For agents managing large rent rolls, maintaining a clear schedule of upcoming fixed-term expirations — and communicating with owners and tenants well in advance — is fundamental workflow management, not a nice-to-have.


Bond Lodgement: Rules, Timeframes, and Consequences

Bond management is one of the highest-risk compliance areas for Queensland property managers. The rules are strict, the obligations are personal, and the penalties are real.

The Maximum Bond

From 30 September 2024, the maximum bond allowed to be taken is equivalent to 4 weeks’ rent, regardless of the weekly rent amount. It is a breach of the Act to take a bond exceeding four weeks’ rent, with a maximum penalty of 20 penalty units. The maximum amounts stated in the RTRA Act apply to all bonds, no matter what they are called (for example, a pet bond) or how many bonds are taken.

This last point is often misunderstood. A lessor who takes both a standard bond and a separate pet bond cannot aggregate those amounts above the four-week cap. Any amount taken above the cap is a breach, and there is provision in certain circumstances for tenants to request a refund of bonds paid over the maximum amount prior to these changes coming into effect.

The 10-Day Lodgement Rule

If the property manager or owner takes a bond, they must give the tenant a receipt and lodge it with the RTA within 10 days. It is an offence not to do so. The property manager or owner must generally lodge all rental bonds with the RTA within 10 days. It is an offence not to do so and may result in a financial penalty.

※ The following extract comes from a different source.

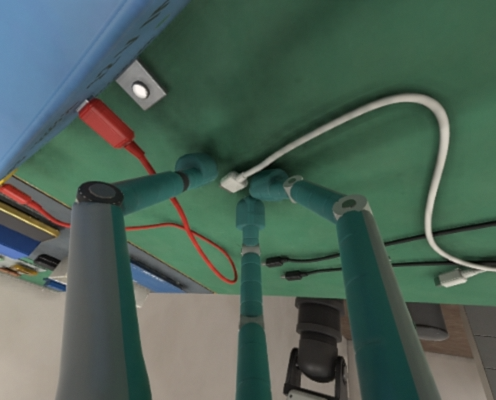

The 10-day clock starts running from the day the bond money is received — not from the commencement of the tenancy, and not from the date the tenancy agreement is signed. If a bond is paid in instalments, each instalment must be lodged with the RTA within 10 days of receiving it via RTA Web Services or by post using a Bond Lodgement (Form 2).

After lodging the first instalment, the tenant and property manager will receive an Acknowledgement of Rental Bond from the RTA with the bond number. This number should be quoted on the form when lodging subsequent instalments.

For agents running a rent roll, the practical discipline here is immediate processing: bond money received on settlement of the lease should be lodged the same day or the following business day. There is no operational reason to hold bond money in a trust account beyond the 10-day window.

Bond Claims and the Evidence Requirement

When making a bond claim or disputing a bond, the property manager or owner must provide the tenant with supporting evidence within 14 days of lodging a claim or dispute. This is a material change from the pre-2024 position and has altered the way exit condition reports, photographs, and contractor quotes need to be managed from the moment a tenant gives notice.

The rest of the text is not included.